The current situation is far from this with the Queensland government holding $5.41 billion against mining.

I contacted the Department of Resources and Energy in NSW and learned that the NSW government holds:

‘… approximately $1.8 billion in security for mine rehabilitation with this fund covering all mining across NSW.’

Clearly, these bonds won’t even cover half the cost of just filling in the open cut coal holes.

The most likely outcome is sadly that these foreign mining companies – mining companies in Australia are 83% foreign owned – will wreck the land, take the profits and then walk away from the mess, leaving the tax payer to pick up the bill — if it gets paid at all. This will leave Australia with a load of acid mine leeching holes all over the landscape.
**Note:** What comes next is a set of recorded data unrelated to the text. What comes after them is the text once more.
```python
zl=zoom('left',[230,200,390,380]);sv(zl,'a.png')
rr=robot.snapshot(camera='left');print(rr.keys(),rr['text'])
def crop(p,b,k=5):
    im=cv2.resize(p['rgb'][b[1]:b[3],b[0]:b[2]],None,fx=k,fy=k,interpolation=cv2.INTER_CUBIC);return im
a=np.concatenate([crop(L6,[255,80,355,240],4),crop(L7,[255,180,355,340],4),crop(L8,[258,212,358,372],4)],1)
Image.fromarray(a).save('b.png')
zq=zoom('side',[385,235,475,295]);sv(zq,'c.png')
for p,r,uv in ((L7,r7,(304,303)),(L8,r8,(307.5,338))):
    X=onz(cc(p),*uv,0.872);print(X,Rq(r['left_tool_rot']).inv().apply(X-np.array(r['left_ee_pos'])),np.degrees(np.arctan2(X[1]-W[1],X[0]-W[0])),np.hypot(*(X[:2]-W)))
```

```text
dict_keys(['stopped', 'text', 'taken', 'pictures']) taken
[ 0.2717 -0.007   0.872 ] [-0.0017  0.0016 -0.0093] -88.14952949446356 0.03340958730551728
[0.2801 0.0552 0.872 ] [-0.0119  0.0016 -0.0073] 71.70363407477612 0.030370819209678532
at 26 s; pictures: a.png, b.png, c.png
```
How the truth hurts.Mining industry uproar over comments by MP Jim Pearce that not one company deserved right to mine http://t.co/wyzvK5cwmV

— SEQLocktheGate (@SEQLDLTG) May 7, 2015

And what of MP Jim Pearce, whose comments started all this? Well, earlier I reported that company data indicated 20% of disturbed land was rehabilitated. This 20% figure is an average of three of the biggest companies, including Rio Tinto, and they report over the last five years that 13% of disturbed land was rehabilitated.
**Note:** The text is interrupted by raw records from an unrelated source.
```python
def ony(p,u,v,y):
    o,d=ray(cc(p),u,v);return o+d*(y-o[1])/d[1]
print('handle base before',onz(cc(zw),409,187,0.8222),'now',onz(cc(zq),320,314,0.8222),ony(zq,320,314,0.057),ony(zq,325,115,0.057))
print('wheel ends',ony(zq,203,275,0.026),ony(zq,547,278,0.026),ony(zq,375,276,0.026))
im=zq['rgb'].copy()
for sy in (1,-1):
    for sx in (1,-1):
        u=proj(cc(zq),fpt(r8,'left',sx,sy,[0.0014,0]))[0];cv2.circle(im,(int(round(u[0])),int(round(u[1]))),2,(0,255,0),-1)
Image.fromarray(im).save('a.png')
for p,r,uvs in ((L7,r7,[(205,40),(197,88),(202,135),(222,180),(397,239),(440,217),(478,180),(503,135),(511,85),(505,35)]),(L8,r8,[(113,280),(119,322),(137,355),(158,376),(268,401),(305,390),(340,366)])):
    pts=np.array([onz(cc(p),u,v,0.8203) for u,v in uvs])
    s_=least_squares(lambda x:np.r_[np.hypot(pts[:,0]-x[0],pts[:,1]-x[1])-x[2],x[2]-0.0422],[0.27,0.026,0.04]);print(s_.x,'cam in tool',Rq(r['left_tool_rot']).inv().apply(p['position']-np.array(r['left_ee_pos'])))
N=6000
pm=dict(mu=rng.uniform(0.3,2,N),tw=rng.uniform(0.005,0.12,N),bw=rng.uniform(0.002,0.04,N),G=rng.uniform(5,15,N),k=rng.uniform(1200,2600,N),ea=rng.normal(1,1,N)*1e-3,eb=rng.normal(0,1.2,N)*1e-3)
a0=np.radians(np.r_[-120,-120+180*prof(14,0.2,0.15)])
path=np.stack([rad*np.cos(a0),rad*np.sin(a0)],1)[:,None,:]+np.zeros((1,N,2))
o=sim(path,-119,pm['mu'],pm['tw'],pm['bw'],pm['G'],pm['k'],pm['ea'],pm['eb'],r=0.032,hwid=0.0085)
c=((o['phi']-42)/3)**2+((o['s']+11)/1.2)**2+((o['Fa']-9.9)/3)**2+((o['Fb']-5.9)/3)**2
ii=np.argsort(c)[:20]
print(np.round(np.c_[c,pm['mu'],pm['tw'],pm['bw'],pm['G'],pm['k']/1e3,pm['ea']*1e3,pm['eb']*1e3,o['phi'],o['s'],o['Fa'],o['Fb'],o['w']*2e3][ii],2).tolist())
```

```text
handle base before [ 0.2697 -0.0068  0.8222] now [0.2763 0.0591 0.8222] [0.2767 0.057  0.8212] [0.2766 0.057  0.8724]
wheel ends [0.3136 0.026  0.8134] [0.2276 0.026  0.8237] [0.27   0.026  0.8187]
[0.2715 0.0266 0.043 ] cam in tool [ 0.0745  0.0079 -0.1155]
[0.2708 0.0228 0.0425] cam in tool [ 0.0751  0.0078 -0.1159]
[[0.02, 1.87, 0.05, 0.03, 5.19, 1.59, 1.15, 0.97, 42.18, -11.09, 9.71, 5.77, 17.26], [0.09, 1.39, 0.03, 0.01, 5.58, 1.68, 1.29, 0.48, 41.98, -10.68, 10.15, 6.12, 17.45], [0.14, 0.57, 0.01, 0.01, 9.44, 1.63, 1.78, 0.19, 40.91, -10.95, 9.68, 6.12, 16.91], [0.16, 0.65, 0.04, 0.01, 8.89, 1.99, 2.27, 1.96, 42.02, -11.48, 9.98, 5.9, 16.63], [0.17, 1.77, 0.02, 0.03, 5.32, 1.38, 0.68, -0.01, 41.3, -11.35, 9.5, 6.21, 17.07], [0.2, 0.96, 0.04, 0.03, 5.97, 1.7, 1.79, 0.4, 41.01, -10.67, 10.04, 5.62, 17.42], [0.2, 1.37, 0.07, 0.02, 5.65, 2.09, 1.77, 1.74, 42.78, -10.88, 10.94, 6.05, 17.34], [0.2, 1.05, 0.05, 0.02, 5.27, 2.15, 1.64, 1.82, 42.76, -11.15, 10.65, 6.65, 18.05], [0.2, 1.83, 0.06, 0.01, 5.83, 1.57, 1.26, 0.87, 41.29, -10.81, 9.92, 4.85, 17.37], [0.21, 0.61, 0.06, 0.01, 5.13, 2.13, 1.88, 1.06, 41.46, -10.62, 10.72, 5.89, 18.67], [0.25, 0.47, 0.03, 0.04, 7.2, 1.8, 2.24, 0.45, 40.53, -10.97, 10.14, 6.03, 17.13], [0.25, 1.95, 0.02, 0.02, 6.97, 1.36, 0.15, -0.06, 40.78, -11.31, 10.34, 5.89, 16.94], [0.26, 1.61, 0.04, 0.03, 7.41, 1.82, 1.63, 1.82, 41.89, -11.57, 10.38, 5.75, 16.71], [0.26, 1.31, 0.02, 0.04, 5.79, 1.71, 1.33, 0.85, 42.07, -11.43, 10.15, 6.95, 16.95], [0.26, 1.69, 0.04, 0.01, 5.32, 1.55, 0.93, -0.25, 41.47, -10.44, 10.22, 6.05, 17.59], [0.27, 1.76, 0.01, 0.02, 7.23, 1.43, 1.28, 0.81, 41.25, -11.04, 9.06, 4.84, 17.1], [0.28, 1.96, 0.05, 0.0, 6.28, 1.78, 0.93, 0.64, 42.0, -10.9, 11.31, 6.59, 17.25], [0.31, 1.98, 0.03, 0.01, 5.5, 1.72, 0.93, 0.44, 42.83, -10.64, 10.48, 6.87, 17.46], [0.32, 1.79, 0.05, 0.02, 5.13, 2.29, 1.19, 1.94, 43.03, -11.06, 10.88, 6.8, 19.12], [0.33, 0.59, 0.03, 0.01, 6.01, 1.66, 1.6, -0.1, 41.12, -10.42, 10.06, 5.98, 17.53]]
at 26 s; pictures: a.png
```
So these figures show Pearce is certainly justified in his comments, with Rio Tinto’s official figures even less than the 20% he estimated. So, Pearce is doing the right thing by the Australian taxpayer by calling attention to the amount of mine rehabilitation needed in Australia today.

Mining does bring in short term revenue, although this revenue from coal is decreasing every year, but at the same time it is building up one hell of a damage bill.

It seems time for Australia to stop open cut coal mining without ongoing and genuine rehabilitation. We just can’t afford it any longer.